My Crock of Crap Rewards
Chris Zasada July 22, 2009
Please permit me the opportunity to be a whiny American (isn’t that a right I exercise with each and every letter I type?) as I complain about free stuff. Well, not really free in the sense that money isn’t exchanged at some point to get this stuff, but it does come with a product I would buy anyway at no additional charge. I’m talking about My Coke Rewards.
We all know Pepsi was giving away Harrier jets long before Coke came up with their Coke Rewards program, (the prize-dispensing MagiCan promotion notwithstanding because that was a bit different) but Coke really got the jump on them by using cutting edge Internet technology to allow people to easily build up points without having to store easily-lost bottle caps or send anything in. Okay, this might have been cutting edge in 1997, but I think we can give Coke some slack, since they turned a temporary promotion into a fixture of the company that’s lasted three years and is supposed to see its end in December, but we’ll see about that.
For those of you with better things to do with your life, My Coke Rewards is Coca Cola’s customer loyalty program wherein customers enter codes found under bottle caps and in packaging of Coke products on the program’s website, or they can text them in, an option I’m sure cell phone companies paid big bucks to have them implement so they could charge sweet, sweet texting fees. Once you build up enough points, you can choose a fabulous prize, assuming you consumed your mortgage’s worth of Coke products to get the points.
I hopped on the Coke Rewards bandwagon after I realized I was drinking a lot of PowerAde, so I might as well get something out of it besides temporarily staving off dehydration with deliciousness. At first, I was impressed by what Coke was offering it’s customers in exchange for buying massive quantities of Coke products. Persistent customers could claim free Wiis and flat-screen TVs if they bought enough of the stuff. Granted it would cost anywhere from $ 1565 - $2085 worth of Coke to buy yourself that Wii at 6250 points depending on what kind of deal you got on the Coke (assuming you don’t find the points lying around) and you’d have to wait a long time to dispense those points due to limits on the number of codes you can enter, but to offer great stuff like this at all shows how big Coke’s bottle was.
As the promotion wore on, the prizes eventually got worse. Instead of Wiis, prize-seekers were offered second-tier Xbox 360 games, then downloadable games and trials, then, well, nothing much as far as gaming was concerned, and the other categories took a major hit as well.
The few prizes that do remain are either lame or ridiculously overpriced. As of this writing, the most expensive prize is a fifty dollar Nike gift code (they can’t even be bothered to send you the plastic) clocking in at 2000 points. Considering a three-hundred dollar console that was hard to find at the time was going just over three times that amount (3.125 times more for you math geeks), that Wii would have cost a mere 12,000 points nowadays.
Coke also slapped on a stricter limiter on the amount of codes you can enter. Instead of ten a day (which could be as much as two-hundred points), you get one-hundred and twenty a week. While this is handy if you have a crate full of caps collected from under the football stadium bleachers at your kid’s high school, you can get rid of this physical manifestation of why they won’t speak to you anymore because you actually went under the bleachers and collected used bottle caps in front of their friends in one go, it also means it would take you about one month shy of two years to collect enough points for that Wii. And you know Coke would yank that thing or end the promotion just as you were entering the last three points.
However, I can’t overlook the fact I’m complaining about free stuff.

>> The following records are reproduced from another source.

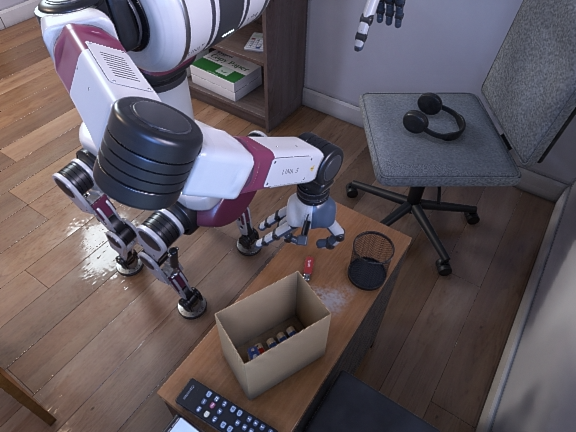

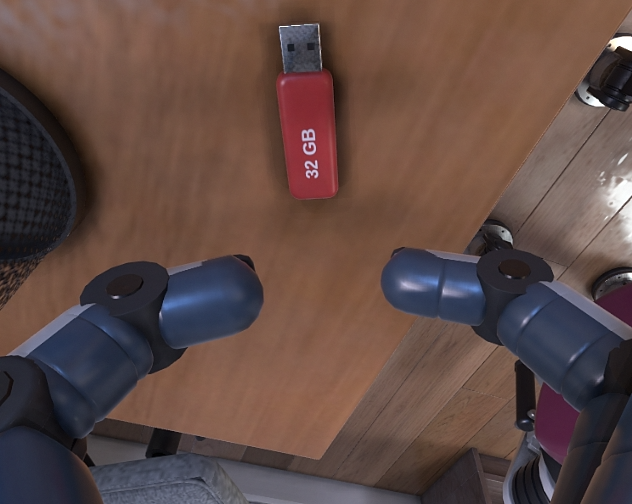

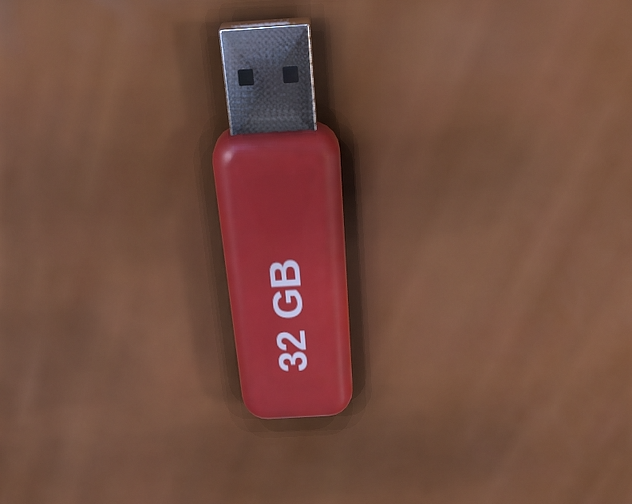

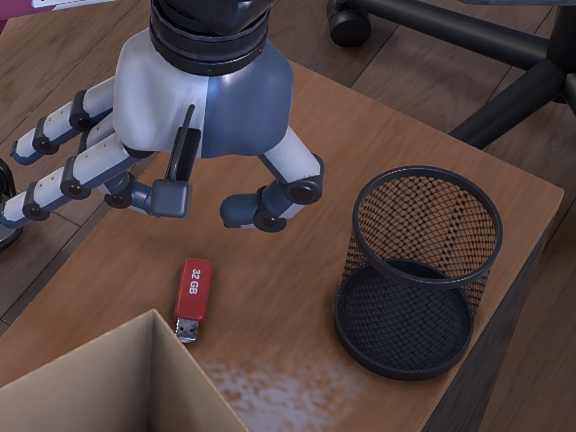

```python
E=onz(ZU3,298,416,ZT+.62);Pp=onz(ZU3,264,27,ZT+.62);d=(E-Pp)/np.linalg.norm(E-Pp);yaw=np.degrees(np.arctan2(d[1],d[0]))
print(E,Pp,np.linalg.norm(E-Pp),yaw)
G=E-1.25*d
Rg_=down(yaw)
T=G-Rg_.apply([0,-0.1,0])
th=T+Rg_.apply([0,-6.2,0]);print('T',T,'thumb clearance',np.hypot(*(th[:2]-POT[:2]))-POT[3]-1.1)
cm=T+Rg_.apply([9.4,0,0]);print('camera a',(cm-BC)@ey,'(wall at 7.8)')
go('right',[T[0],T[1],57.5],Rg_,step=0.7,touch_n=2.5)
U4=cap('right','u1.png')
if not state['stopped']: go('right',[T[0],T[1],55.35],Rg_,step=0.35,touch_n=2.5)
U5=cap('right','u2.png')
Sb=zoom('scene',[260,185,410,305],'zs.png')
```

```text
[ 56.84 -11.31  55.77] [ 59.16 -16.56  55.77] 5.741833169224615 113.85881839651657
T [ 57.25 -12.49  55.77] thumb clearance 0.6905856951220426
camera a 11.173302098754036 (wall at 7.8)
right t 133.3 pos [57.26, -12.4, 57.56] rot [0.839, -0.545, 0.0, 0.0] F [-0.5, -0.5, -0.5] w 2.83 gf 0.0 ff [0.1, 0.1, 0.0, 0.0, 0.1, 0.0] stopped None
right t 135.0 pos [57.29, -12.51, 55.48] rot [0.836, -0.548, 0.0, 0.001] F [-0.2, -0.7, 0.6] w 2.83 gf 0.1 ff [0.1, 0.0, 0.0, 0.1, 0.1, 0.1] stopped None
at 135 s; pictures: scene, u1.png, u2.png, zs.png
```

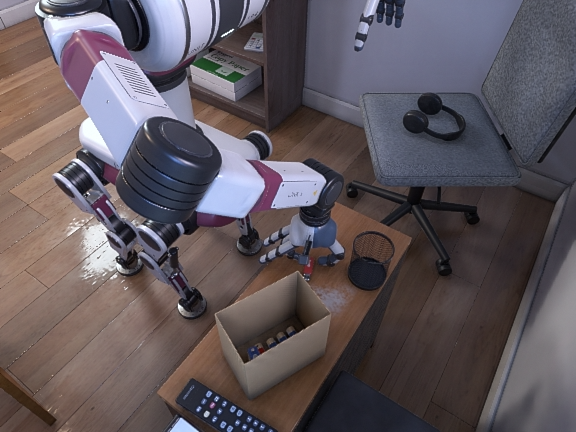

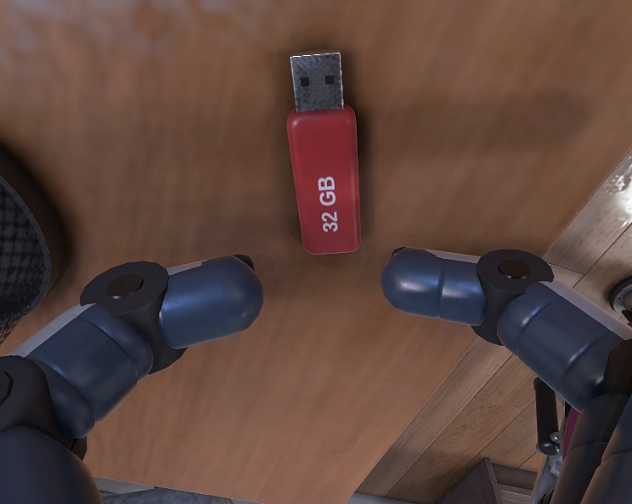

It’s not like I don’t drink a Coke product almost every day and I’m actually dumping it out in front of thirsty orphans just to get the precious points. Just comparing the exciting prizes offered for my loyalty to the sub-credit card gift prizes they offer now qualifies as a slight downer in this country, and I thought to comment on it.
Coke proposes to end the program at the end of the year, and prizes have to be redeemed by the end of November. If they do go through with this, I’d wager to guess there won’t be as much of a mad rush to claim points before they’re as valuable as currency with Saddam Hussein’s picture on it as you’d think. I imagine many people will half-heartily pick out something they maybe could use to fill up their garage sale inventory or give away as a gift to someone they don’t usually give gifts to (or like) in the spirit of not wanting to waste virtual money. Another, likely higher-than-expected portion will forget about spending the points and/or just not care.
So thanks for the memories, Coke. I look forward to spending the points I’ve saved for the last two years or so that would have previously netted me something cool on a one-day car rental, a magazine subscription to Oprah magazine, and maybe a buy-one-get-one Blockbuster coupon like the kind a I find in the newspaper. I also look forward to the day I can finally curse myself of this disease that forces me to save bits of packaging in a pathetic effort to get more useless junk to fill up my house.